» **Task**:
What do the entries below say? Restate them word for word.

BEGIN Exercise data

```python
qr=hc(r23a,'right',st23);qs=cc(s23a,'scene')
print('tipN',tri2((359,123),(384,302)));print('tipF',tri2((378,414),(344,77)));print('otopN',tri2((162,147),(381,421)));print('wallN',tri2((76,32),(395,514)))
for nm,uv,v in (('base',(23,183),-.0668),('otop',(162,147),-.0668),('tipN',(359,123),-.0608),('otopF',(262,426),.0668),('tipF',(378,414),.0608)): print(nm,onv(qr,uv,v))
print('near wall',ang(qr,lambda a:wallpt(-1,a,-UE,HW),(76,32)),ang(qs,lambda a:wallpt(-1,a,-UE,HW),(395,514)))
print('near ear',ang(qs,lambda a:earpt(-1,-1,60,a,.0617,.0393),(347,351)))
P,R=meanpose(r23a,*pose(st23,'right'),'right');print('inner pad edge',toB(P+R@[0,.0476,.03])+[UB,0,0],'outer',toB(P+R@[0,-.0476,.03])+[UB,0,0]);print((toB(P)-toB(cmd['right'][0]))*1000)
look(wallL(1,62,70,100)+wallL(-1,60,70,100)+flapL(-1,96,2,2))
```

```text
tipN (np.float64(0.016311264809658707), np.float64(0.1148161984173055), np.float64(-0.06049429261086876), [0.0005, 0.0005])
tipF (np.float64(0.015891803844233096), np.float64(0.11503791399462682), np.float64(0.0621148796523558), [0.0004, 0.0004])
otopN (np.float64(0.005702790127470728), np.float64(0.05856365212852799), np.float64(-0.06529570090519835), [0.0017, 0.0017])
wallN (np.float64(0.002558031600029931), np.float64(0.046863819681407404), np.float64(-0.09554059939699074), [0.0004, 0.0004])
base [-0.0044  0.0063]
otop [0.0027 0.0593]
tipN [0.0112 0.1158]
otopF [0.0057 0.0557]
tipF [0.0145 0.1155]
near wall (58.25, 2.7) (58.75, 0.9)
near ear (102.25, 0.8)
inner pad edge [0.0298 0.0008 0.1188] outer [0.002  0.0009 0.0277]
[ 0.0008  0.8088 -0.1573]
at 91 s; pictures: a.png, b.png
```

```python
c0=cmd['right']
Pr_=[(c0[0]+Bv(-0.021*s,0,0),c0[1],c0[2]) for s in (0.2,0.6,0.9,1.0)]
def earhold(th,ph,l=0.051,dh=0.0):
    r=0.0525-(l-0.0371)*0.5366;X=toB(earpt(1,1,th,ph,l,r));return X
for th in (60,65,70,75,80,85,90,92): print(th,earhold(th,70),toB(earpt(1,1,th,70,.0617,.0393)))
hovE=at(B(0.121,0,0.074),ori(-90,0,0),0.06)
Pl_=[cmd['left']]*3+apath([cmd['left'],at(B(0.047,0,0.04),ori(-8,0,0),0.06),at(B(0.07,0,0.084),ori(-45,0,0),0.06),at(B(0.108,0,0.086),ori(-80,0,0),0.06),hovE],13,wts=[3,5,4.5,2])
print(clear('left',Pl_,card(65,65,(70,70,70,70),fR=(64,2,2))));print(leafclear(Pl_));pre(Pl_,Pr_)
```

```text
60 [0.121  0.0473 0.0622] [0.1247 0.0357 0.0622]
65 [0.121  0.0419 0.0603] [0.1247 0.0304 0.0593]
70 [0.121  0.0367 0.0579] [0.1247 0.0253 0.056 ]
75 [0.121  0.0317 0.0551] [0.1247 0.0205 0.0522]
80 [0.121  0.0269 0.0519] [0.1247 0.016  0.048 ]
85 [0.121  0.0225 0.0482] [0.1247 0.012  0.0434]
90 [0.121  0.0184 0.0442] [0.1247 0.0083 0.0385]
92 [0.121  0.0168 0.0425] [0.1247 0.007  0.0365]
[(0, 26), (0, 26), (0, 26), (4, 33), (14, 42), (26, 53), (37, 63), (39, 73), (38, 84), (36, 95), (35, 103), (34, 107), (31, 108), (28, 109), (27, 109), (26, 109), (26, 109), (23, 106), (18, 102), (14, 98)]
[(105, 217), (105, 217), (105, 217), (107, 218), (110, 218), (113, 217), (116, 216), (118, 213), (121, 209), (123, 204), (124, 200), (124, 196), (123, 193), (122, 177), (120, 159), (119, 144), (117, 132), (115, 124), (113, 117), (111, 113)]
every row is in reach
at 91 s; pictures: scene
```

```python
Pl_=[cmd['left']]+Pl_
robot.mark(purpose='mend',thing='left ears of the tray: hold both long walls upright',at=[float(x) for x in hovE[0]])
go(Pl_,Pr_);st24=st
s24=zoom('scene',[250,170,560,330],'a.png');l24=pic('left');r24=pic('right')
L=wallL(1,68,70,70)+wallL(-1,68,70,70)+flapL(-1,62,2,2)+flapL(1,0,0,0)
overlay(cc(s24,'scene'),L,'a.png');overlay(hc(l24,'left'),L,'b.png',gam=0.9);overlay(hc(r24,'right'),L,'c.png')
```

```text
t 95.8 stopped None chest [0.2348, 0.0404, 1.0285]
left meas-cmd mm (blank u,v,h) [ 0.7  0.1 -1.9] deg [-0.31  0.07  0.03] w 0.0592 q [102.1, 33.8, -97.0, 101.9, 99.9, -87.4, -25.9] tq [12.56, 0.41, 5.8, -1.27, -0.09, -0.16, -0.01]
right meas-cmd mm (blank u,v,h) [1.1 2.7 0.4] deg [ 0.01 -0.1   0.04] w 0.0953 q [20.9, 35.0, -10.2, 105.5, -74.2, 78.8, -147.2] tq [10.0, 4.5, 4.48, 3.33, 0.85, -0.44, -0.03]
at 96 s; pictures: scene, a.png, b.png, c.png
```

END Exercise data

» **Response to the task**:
```python
qr=hc(r23a,'right',st23);qs=cc(s23a,'scene')
print('tipN',tri2((359,123),(384,302)));print('tipF',tri2((378,414),(344,77)));print('otopN',tri2((162,147),(381,421)));print('wallN',tri2((76,32),(395,514)))
for nm,uv,v in (('base',(23,183),-.0668),('otop',(162,147),-.0668),('tipN',(359,123),-.0608),('otopF',(262,426),.0668),('tipF',(378,414),.0608)): print(nm,onv(qr,uv,v))
print('near wall',ang(qr,lambda a:wallpt(-1,a,-UE,HW),(76,32)),ang(qs,lambda a:wallpt(-1,a,-UE,HW),(395,514)))
print('near ear',ang(qs,lambda a:earpt(-1,-1,60,a,.0617,.0393),(347,351)))
P,R=meanpose(r23a,*pose(st23,'right'),'right');print('inner pad edge',toB(P+R@[0,.0476,.03])+[UB,0,0],'outer',toB(P+R@[0,-.0476,.03])+[UB,0,0]);print((toB(P)-toB(cmd['right'][0]))*1000)
look(wallL(1,62,70,100)+wallL(-1,60,70,100)+flapL(-1,96,2,2))
```

```text
tipN (np.float64(0.016311264809658707), np.float64(0.1148161984173055), np.float64(-0.06049429261086876), [0.0005, 0.0005])
tipF (np.float64(0.015891803844233096), np.float64(0.11503791399462682), np.float64(0.0621148796523558), [0.0004, 0.0004])
otopN (np.float64(0.005702790127470728), np.float64(0.05856365212852799), np.float64(-0.06529570090519835), [0.0017, 0.0017])
wallN (np.float64(0.002558031600029931), np.float64(0.046863819681407404), np.float64(-0.09554059939699074), [0.0004, 0.0004])
base [-0.0044  0.0063]
otop [0.0027 0.0593]
tipN [0.0112 0.1158]
otopF [0.0057 0.0557]
tipF [0.0145 0.1155]
near wall (58.25, 2.7) (58.75, 0.9)
near ear (102.25, 0.8)
inner pad edge [0.0298 0.0008 0.1188] outer [0.002  0.0009 0.0277]
[ 0.0008  0.8088 -0.1573]
at 91 s; pictures: a.png, b.png
```

```python
c0=cmd['right']
Pr_=[(c0[0]+Bv(-0.021*s,0,0),c0[1],c0[2]) for s in (0.2,0.6,0.9,1.0)]
def earhold(th,ph,l=0.051,dh=0.0):
    r=0.0525-(l-0.0371)*0.5366;X=toB(earpt(1,1,th,ph,l,r));return X
for th in (60,65,70,75,80,85,90,92): print(th,earhold(th,70),toB(earpt(1,1,th,70,.0617,.0393)))
hovE=at(B(0.121,0,0.074),ori(-90,0,0),0.06)
Pl_=[cmd['left']]*3+apath([cmd['left'],at(B(0.047,0,0.04),ori(-8,0,0),0.06),at(B(0.07,0,0.084),ori(-45,0,0),0.06),at(B(0.108,0,0.086),ori(-80,0,0),0.06),hovE],13,wts=[3,5,4.5,2])
print(clear('left',Pl_,card(65,65,(70,70,70,70),fR=(64,2,2))));print(leafclear(Pl_));pre(Pl_,Pr_)
```

```text
60 [0.121  0.0473 0.0622] [0.1247 0.0357 0.0622]
65 [0.121  0.0419 0.0603] [0.1247 0.0304 0.0593]
70 [0.121  0.0367 0.0579] [0.1247 0.0253 0.056 ]
75 [0.121  0.0317 0.0551] [0.1247 0.0205 0.0522]
80 [0.121  0.0269 0.0519] [0.1247 0.016  0.048 ]
85 [0.121  0.0225 0.0482] [0.1247 0.012  0.0434]
90 [0.121  0.0184 0.0442] [0.1247 0.0083 0.0385]
92 [0.121  0.0168 0.0425] [0.1247 0.007  0.0365]
[(0, 26), (0, 26), (0, 26), (4, 33), (14, 42), (26, 53), (37, 63), (39, 73), (38, 84), (36, 95), (35, 103), (34, 107), (31, 108), (28, 109), (27, 109), (26, 109), (26, 109), (23, 106), (18, 102), (14, 98)]
[(105, 217), (105, 217), (105, 217), (107, 218), (110, 218), (113, 217), (116, 216), (118, 213), (121, 209), (123, 204), (124, 200), (124, 196), (123, 193), (122, 177), (120, 159), (119, 144), (117, 132), (115, 124), (113, 117), (111, 113)]
every row is in reach
at 91 s; pictures: scene
```

```python
Pl_=[cmd['left']]+Pl_
robot.mark(purpose='mend',thing='left ears of the tray: hold both long walls upright',at=[float(x) for x in hovE[0]])
go(Pl_,Pr_);st24=st
s24=zoom('scene',[250,170,560,330],'a.png');l24=pic('left');r24=pic('right')
L=wallL(1,68,70,70)+wallL(-1,68,70,70)+flapL(-1,62,2,2)+flapL(1,0,0,0)
overlay(cc(s24,'scene'),L,'a.png');overlay(hc(l24,'left'),L,'b.png',gam=0.9);overlay(hc(r24,'right'),L,'c.png')
```

```text
t 95.8 stopped None chest [0.2348, 0.0404, 1.0285]
left meas-cmd mm (blank u,v,h) [ 0.7  0.1 -1.9] deg [-0.31  0.07  0.03] w 0.0592 q [102.1, 33.8, -97.0, 101.9, 99.9, -87.4, -25.9] tq [12.56, 0.41, 5.8, -1.27, -0.09, -0.16, -0.01]
right meas-cmd mm (blank u,v,h) [1.1 2.7 0.4] deg [ 0.01 -0.1   0.04] w 0.0953 q [20.9, 35.0, -10.2, 105.5, -74.2, 78.8, -147.2] tq [10.0, 4.5, 4.48, 3.33, 0.85, -0.44, -0.03]
at 96 s; pictures: scene, a.png, b.png, c.png
```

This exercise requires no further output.